La portavoz del Gobierno regional, Esther Padilla, ha subrayado que todas estas zonas cuentan con control sanitario, vigilancia y seguimiento de la calidad del agua durante toda la campaña, que se prolongará hasta el próximo 15 de septiembre.
Enclaves autorizados
Entre los enclaves autorizados destacan espacios naturales tan conocidos como las Lagunas de Ruidera, el río Júcar, el embalse de Entrepeñas, el río Tajo o las Lagunas de Villafranca de los Caballeros.
En el caso de la provincia de Toledo, habrá cuatro zonas de baño autorizadas: tres en las Lagunas de Villafranca de los Caballeros y una en el embalse de Cazalegas, en Talavera de la Reina.
Programa Regional de Vigilancia Sanitaria de las Aguas de Uso Recreativo
La Consejería de Sanidad realizará controles periódicos cada quince días mediante el Programa Regional de Vigilancia Sanitaria de las Aguas de Uso Recreativo. Estos análisis permitirán comprobar el estado del agua, revisar las instalaciones y supervisar el entorno.

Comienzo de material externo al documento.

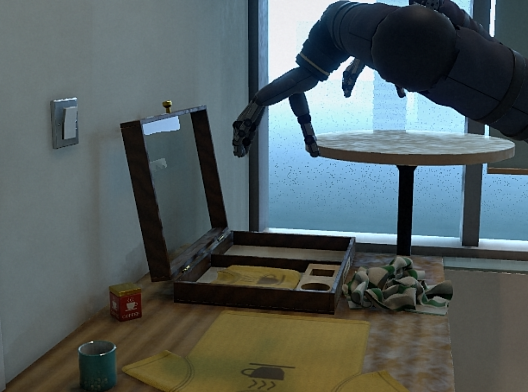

Padilla también ha pedido prudencia a los usuarios, especialmente en ríos, arroyos o zonas donde pueda variar la profundidad o el caudal. Ante corrientes fuertes o crecidas, la recomendación es evitar el baño.
La ciudadanía puede consultar el estado actualizado de estas zonas en el sistema nacional NÁYADE y en la web de Sanidad Castilla-La Mancha.